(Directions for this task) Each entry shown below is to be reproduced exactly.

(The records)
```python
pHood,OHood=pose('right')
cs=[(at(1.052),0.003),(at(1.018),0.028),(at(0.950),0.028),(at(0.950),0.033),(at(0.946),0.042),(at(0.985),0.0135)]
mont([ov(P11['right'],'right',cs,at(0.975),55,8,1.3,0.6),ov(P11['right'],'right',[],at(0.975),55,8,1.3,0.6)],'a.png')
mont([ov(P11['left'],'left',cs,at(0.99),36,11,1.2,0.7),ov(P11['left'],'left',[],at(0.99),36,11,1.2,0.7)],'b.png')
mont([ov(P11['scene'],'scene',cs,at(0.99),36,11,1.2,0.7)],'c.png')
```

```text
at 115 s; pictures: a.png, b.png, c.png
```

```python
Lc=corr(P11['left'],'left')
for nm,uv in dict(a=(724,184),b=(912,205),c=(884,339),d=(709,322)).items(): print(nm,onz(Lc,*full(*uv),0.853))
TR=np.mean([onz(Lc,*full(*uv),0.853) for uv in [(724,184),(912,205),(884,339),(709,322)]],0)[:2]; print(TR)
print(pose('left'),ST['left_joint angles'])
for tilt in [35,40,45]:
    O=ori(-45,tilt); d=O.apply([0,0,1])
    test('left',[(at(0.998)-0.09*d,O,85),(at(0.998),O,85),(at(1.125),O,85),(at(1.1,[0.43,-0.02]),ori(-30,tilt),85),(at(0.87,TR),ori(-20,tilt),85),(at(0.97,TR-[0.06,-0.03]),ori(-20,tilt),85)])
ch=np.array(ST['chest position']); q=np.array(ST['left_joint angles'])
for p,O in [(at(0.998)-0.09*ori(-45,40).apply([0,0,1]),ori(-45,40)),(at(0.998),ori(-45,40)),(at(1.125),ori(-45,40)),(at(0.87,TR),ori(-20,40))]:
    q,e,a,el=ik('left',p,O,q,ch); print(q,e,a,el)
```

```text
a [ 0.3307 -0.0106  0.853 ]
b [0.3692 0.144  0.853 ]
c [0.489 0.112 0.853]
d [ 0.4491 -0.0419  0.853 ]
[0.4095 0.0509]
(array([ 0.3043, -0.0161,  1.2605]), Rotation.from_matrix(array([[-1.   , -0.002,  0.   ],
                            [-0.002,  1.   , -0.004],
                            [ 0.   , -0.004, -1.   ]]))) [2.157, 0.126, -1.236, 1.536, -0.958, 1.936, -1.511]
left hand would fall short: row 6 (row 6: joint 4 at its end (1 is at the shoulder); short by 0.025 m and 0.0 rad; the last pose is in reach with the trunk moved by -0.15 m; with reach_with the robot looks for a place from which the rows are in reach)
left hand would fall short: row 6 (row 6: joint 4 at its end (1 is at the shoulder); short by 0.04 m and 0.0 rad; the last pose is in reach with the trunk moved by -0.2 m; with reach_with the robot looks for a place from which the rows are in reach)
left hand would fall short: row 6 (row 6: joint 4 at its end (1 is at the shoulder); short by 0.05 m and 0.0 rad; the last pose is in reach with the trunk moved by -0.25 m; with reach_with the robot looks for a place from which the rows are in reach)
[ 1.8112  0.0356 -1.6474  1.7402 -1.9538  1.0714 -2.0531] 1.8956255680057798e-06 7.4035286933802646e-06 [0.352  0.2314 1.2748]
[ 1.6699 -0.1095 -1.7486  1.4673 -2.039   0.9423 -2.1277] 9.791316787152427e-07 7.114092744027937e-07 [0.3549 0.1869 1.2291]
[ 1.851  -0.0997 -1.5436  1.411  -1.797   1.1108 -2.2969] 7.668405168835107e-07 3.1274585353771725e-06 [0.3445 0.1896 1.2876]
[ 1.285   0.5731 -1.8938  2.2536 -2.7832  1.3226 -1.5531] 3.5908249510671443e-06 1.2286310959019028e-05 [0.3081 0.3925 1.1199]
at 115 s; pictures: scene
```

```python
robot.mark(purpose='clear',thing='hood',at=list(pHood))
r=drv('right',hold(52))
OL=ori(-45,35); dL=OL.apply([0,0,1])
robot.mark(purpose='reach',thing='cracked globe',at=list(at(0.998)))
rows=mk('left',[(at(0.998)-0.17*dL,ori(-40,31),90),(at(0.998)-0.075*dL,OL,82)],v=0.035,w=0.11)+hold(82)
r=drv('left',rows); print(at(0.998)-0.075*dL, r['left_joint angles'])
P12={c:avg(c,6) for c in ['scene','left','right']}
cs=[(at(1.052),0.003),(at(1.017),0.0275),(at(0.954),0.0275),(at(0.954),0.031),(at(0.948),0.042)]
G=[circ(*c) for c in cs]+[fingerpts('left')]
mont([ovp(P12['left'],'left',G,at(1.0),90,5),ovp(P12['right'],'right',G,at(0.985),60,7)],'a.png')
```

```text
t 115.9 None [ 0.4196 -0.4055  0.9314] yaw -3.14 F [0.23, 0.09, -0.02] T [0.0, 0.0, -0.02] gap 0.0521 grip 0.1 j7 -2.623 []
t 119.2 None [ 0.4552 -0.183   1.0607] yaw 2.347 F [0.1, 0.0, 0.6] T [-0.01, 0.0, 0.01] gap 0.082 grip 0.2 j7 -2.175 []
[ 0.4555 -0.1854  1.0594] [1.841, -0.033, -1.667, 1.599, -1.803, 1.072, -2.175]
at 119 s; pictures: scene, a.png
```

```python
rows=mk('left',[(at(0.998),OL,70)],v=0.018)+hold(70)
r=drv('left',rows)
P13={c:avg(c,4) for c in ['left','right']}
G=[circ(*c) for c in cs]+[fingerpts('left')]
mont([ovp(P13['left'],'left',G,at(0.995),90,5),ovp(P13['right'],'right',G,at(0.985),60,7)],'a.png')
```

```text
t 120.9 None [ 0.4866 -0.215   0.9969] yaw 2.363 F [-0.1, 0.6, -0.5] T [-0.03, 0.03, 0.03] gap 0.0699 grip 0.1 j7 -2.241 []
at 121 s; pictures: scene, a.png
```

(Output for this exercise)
```python
pHood,OHood=pose('right')
cs=[(at(1.052),0.003),(at(1.018),0.028),(at(0.950),0.028),(at(0.950),0.033),(at(0.946),0.042),(at(0.985),0.0135)]
mont([ov(P11['right'],'right',cs,at(0.975),55,8,1.3,0.6),ov(P11['right'],'right',[],at(0.975),55,8,1.3,0.6)],'a.png')
mont([ov(P11['left'],'left',cs,at(0.99),36,11,1.2,0.7),ov(P11['left'],'left',[],at(0.99),36,11,1.2,0.7)],'b.png')
mont([ov(P11['scene'],'scene',cs,at(0.99),36,11,1.2,0.7)],'c.png')
```

```text
at 115 s; pictures: a.png, b.png, c.png
```

```python
Lc=corr(P11['left'],'left')
for nm,uv in dict(a=(724,184),b=(912,205),c=(884,339),d=(709,322)).items(): print(nm,onz(Lc,*full(*uv),0.853))
TR=np.mean([onz(Lc,*full(*uv),0.853) for uv in [(724,184),(912,205),(884,339),(709,322)]],0)[:2]; print(TR)
print(pose('left'),ST['left_joint angles'])
for tilt in [35,40,45]:
    O=ori(-45,tilt); d=O.apply([0,0,1])
    test('left',[(at(0.998)-0.09*d,O,85),(at(0.998),O,85),(at(1.125),O,85),(at(1.1,[0.43,-0.02]),ori(-30,tilt),85),(at(0.87,TR),ori(-20,tilt),85),(at(0.97,TR-[0.06,-0.03]),ori(-20,tilt),85)])
ch=np.array(ST['chest position']); q=np.array(ST['left_joint angles'])
for p,O in [(at(0.998)-0.09*ori(-45,40).apply([0,0,1]),ori(-45,40)),(at(0.998),ori(-45,40)),(at(1.125),ori(-45,40)),(at(0.87,TR),ori(-20,40))]:
    q,e,a,el=ik('left',p,O,q,ch); print(q,e,a,el)
```

```text
a [ 0.3307 -0.0106  0.853 ]
b [0.3692 0.144  0.853 ]
c [0.489 0.112 0.853]
d [ 0.4491 -0.0419  0.853 ]
[0.4095 0.0509]
(array([ 0.3043, -0.0161,  1.2605]), Rotation.from_matrix(array([[-1.   , -0.002,  0.   ],
                            [-0.002,  1.   , -0.004],
                            [ 0.   , -0.004, -1.   ]]))) [2.157, 0.126, -1.236, 1.536, -0.958, 1.936, -1.511]
left hand would fall short: row 6 (row 6: joint 4 at its end (1 is at the shoulder); short by 0.025 m and 0.0 rad; the last pose is in reach with the trunk moved by -0.15 m; with reach_with the robot looks for a place from which the rows are in reach)
left hand would fall short: row 6 (row 6: joint 4 at its end (1 is at the shoulder); short by 0.04 m and 0.0 rad; the last pose is in reach with the trunk moved by -0.2 m; with reach_with the robot looks for a place from which the rows are in reach)
left hand would fall short: row 6 (row 6: joint 4 at its end (1 is at the shoulder); short by 0.05 m and 0.0 rad; the last pose is in reach with the trunk moved by -0.25 m; with reach_with the robot looks for a place from which the rows are in reach)
[ 1.8112  0.0356 -1.6474  1.7402 -1.9538  1.0714 -2.0531] 1.8956255680057798e-06 7.4035286933802646e-06 [0.352  0.2314 1.2748]
[ 1.6699 -0.1095 -1.7486  1.4673 -2.039   0.9423 -2.1277] 9.791316787152427e-07 7.114092744027937e-07 [0.3549 0.1869 1.2291]
[ 1.851  -0.0997 -1.5436  1.411  -1.797   1.1108 -2.2969] 7.668405168835107e-07 3.1274585353771725e-06 [0.3445 0.1896 1.2876]
[ 1.285   0.5731 -1.8938  2.2536 -2.7832  1.3226 -1.5531] 3.5908249510671443e-06 1.2286310959019028e-05 [0.3081 0.3925 1.1199]
at 115 s; pictures: scene
```

```python
robot.mark(purpose='clear',thing='hood',at=list(pHood))
r=drv('right',hold(52))
OL=ori(-45,35); dL=OL.apply([0,0,1])
robot.mark(purpose='reach',thing='cracked globe',at=list(at(0.998)))
rows=mk('left',[(at(0.998)-0.17*dL,ori(-40,31),90),(at(0.998)-0.075*dL,OL,82)],v=0.035,w=0.11)+hold(82)
r=drv('left',rows); print(at(0.998)-0.075*dL, r['left_joint angles'])
P12={c:avg(c,6) for c in ['scene','left','right']}
cs=[(at(1.052),0.003),(at(1.017),0.0275),(at(0.954),0.0275),(at(0.954),0.031),(at(0.948),0.042)]
G=[circ(*c) for c in cs]+[fingerpts('left')]
mont([ovp(P12['left'],'left',G,at(1.0),90,5),ovp(P12['right'],'right',G,at(0.985),60,7)],'a.png')
```

```text
t 115.9 None [ 0.4196 -0.4055  0.9314] yaw -3.14 F [0.23, 0.09, -0.02] T [0.0, 0.0, -0.02] gap 0.0521 grip 0.1 j7 -2.623 []
t 119.2 None [ 0.4552 -0.183   1.0607] yaw 2.347 F [0.1, 0.0, 0.6] T [-0.01, 0.0, 0.01] gap 0.082 grip 0.2 j7 -2.175 []
[ 0.4555 -0.1854  1.0594] [1.841, -0.033, -1.667, 1.599, -1.803, 1.072, -2.175]
at 119 s; pictures: scene, a.png
```

```python
rows=mk('left',[(at(0.998),OL,70)],v=0.018)+hold(70)
r=drv('left',rows)
P13={c:avg(c,4) for c in ['left','right']}
G=[circ(*c) for c in cs]+[fingerpts('left')]
mont([ovp(P13['left'],'left',G,at(0.995),90,5),ovp(P13['right'],'right',G,at(0.985),60,7)],'a.png')
```

```text
t 120.9 None [ 0.4866 -0.215   0.9969] yaw 2.363 F [-0.1, 0.6, -0.5] T [-0.03, 0.03, 0.03] gap 0.0699 grip 0.1 j7 -2.241 []
at 121 s; pictures: scene, a.png
```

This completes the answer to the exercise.